First Time In Modern Turkish History: Jews Celebrate Hanukkah In Public Ceremony

Yoav Lemmer-Pool/Getty
Yoav Lemmer-Pool/Getty

TEL AVIV – For the first time in a century, Turkey’s Jewish community openly celebrated Hanukkah on Sunday with a candle-lighting ceremony in a main square in Istanbul, Turkey’s English-language newspaper the Daily Sabah reported

The celebration was organized by the Beşiktaş Municipality and attended by Mayor Murat Hazinedar who stated in a speech that “the Hanukkah candles enlighten the whole World.” Chief Rabbi İzak Haleva then lit the menorah for the eighth and final night of the festival.

The head of Turkey’s Jewish Community Ishak Ibrahimzadeh also spoke, offering “heartfelt thanks” to the Turkish state, Ministry of Foreign Affairs and other government officials, as well as “dear Turkey as a whole.”

Many members of Turkey’s Jewish community are Sefardi Jews whose ancestors sought refuge in the Ottoman Empire following the Spanish Inquisition at the end of the fifteenth century.

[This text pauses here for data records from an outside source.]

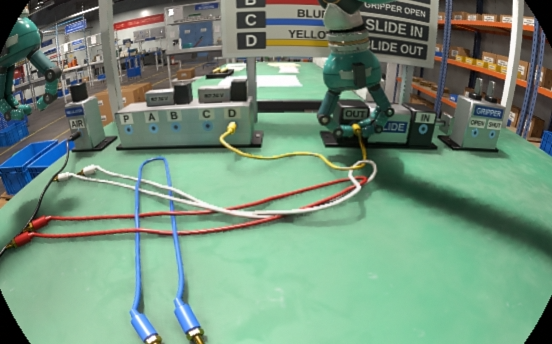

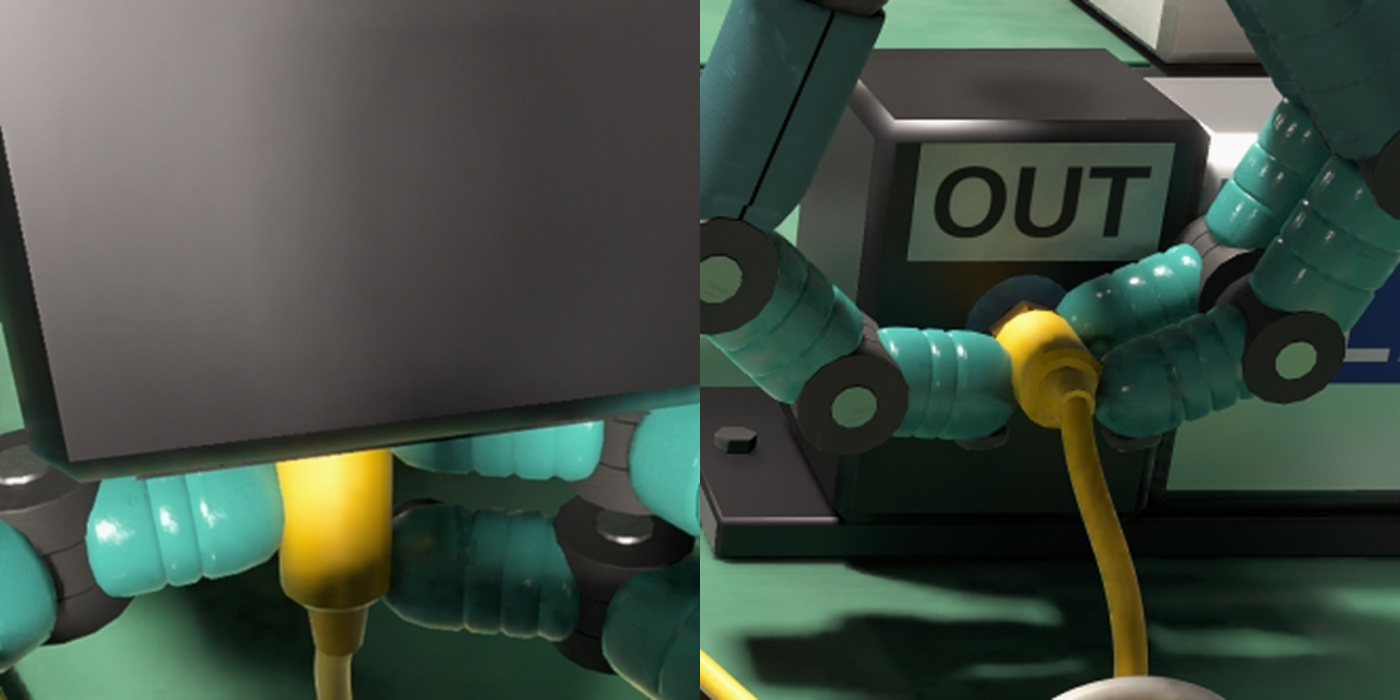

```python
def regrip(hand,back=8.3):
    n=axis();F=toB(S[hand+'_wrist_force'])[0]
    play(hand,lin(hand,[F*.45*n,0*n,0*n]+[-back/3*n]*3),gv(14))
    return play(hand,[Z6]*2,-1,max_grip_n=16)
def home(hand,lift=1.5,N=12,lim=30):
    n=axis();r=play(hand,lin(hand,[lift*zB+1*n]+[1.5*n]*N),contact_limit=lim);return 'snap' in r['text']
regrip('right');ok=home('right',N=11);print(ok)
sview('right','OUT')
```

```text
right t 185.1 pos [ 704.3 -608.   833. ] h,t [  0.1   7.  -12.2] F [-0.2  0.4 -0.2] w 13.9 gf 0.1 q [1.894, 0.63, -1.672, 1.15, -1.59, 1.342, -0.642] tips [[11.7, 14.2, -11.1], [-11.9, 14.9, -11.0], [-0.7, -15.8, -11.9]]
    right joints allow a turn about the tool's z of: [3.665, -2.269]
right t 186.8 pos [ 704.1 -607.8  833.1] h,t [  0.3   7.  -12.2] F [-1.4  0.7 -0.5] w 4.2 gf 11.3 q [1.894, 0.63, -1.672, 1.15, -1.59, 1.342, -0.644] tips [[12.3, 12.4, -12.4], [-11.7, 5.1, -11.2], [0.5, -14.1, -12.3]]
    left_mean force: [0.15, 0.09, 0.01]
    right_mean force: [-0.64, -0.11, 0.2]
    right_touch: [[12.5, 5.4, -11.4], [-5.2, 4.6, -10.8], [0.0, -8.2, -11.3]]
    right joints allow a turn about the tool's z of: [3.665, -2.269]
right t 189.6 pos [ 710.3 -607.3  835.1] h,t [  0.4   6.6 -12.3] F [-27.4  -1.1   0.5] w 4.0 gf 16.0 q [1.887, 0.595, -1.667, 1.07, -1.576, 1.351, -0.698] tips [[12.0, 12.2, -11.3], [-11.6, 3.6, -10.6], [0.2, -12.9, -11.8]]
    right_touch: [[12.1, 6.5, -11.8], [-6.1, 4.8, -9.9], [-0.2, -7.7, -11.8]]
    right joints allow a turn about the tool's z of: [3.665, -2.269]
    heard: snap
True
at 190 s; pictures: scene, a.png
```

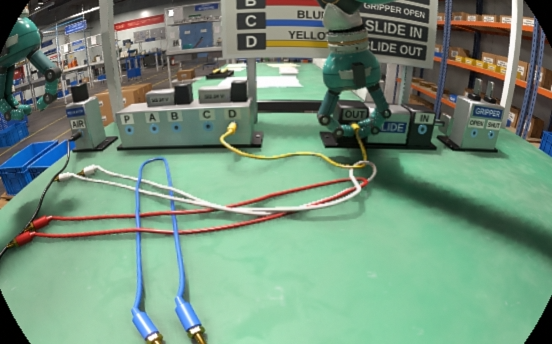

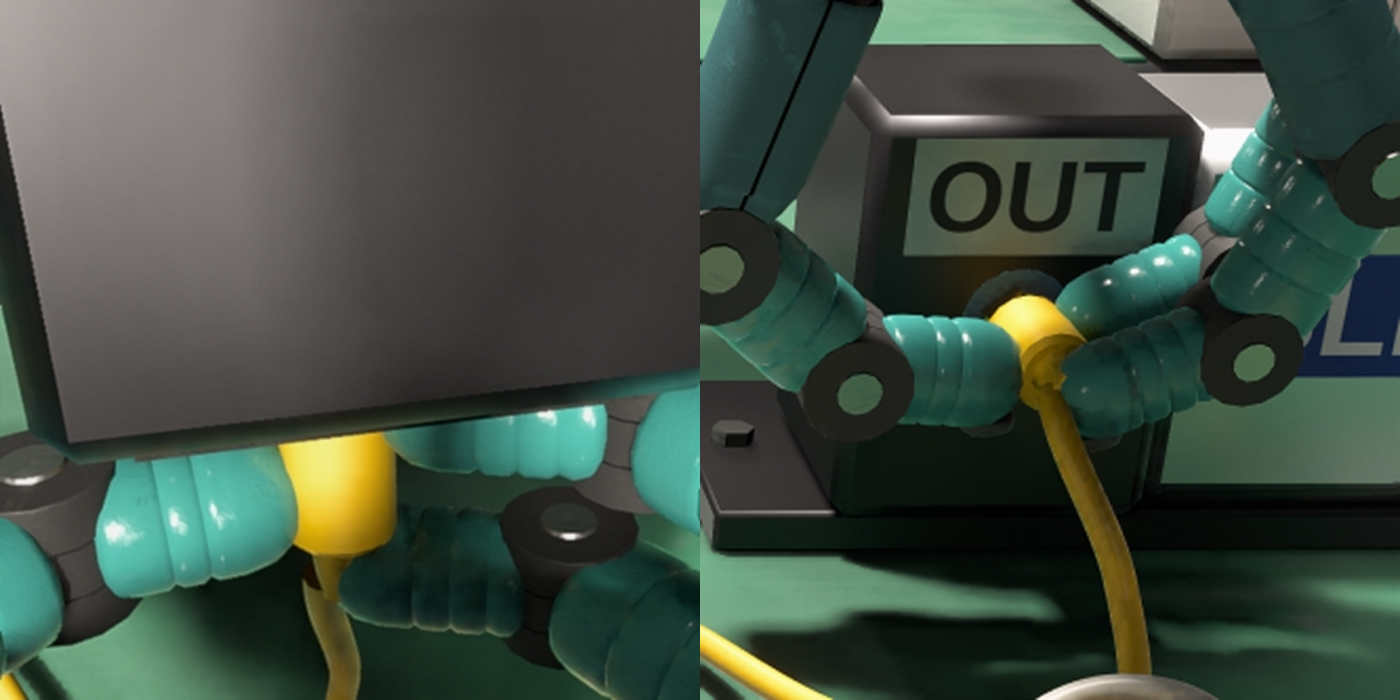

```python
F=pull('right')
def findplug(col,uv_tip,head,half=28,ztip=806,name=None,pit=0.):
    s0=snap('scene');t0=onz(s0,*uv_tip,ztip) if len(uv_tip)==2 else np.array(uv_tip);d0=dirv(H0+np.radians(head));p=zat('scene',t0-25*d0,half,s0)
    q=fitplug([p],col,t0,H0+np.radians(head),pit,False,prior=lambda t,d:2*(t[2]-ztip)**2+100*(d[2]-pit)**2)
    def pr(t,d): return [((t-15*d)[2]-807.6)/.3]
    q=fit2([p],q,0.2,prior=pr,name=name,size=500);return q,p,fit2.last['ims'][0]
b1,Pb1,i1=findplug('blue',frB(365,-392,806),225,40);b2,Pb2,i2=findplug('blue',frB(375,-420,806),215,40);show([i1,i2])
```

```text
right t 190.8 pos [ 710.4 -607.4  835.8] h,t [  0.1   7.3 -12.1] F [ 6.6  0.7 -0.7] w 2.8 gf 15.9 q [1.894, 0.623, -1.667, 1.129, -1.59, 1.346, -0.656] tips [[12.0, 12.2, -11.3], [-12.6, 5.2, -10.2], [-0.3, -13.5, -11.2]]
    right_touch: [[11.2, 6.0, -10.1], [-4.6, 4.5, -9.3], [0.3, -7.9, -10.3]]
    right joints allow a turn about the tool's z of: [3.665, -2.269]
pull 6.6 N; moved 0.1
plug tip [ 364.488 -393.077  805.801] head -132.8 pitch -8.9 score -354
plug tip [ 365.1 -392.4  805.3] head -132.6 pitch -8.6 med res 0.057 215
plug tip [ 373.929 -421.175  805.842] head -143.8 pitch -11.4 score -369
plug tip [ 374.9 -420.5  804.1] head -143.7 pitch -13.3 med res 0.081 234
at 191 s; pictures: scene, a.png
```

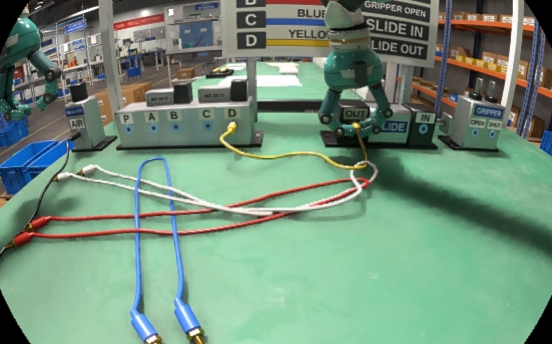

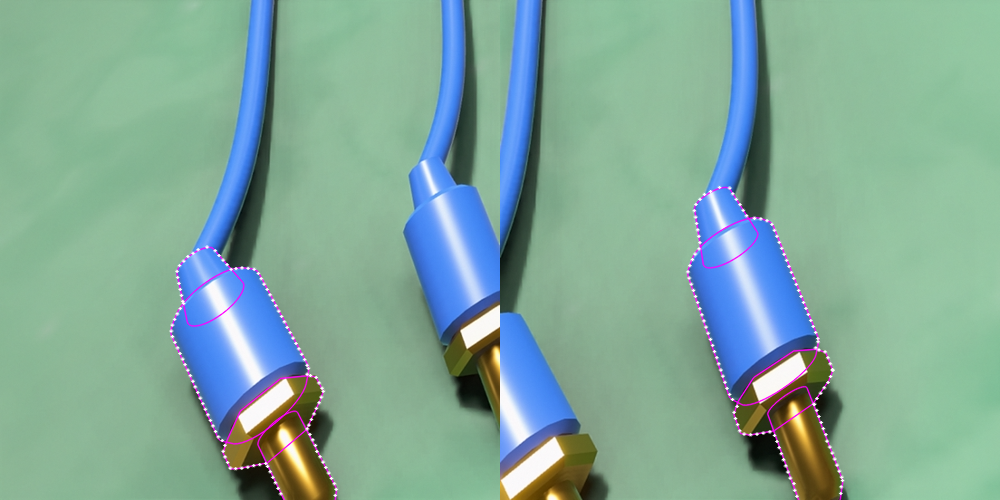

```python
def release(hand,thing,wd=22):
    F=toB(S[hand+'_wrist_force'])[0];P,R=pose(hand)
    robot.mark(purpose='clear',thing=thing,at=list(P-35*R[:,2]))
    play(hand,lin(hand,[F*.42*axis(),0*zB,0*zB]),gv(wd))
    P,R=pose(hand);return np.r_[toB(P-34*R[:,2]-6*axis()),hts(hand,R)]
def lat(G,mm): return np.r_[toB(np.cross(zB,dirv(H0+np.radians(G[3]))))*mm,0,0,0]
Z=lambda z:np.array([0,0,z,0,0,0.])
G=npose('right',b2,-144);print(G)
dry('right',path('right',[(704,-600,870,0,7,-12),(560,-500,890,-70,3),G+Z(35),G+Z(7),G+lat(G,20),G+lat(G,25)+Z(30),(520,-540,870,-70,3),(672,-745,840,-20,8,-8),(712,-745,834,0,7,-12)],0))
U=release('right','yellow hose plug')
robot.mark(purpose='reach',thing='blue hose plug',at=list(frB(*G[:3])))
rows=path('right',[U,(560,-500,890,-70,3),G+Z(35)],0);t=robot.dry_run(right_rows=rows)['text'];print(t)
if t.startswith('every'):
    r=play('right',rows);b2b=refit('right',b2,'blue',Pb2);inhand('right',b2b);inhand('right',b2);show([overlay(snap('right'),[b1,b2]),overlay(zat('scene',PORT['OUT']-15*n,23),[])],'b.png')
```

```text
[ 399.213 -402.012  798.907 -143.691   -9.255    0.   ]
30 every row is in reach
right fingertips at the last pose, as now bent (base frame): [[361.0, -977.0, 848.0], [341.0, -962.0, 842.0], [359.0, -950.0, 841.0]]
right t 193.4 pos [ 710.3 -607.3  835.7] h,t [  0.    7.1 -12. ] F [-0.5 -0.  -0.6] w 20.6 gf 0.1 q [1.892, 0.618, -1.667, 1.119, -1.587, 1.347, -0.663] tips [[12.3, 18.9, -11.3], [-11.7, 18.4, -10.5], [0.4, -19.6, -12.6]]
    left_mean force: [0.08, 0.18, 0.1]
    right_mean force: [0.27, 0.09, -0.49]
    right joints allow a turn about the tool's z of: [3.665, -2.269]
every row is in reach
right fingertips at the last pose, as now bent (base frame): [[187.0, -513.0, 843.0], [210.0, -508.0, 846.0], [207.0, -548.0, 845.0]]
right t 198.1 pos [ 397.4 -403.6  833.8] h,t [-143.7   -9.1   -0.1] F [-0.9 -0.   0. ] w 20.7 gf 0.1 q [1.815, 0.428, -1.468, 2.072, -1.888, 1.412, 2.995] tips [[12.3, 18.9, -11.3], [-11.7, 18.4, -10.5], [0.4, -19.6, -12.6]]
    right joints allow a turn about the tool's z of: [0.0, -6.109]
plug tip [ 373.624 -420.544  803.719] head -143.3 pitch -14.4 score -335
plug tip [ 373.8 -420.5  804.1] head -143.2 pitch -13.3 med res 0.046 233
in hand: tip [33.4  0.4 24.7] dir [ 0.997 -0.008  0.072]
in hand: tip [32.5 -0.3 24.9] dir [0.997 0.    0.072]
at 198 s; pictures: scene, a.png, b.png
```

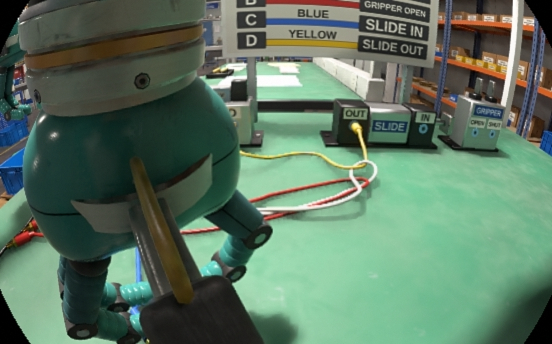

According to the Daily Sabah, reports that many Turkish Jews want to exploit Spain’s new law of return for descendants of the Spanish expulsion and emigrate there are false.

The Turkish Jewish community issued a statement refuting any claims of anti-Semitism on the part of the Turkish government, saying that “Pressure from the state is out of the question.”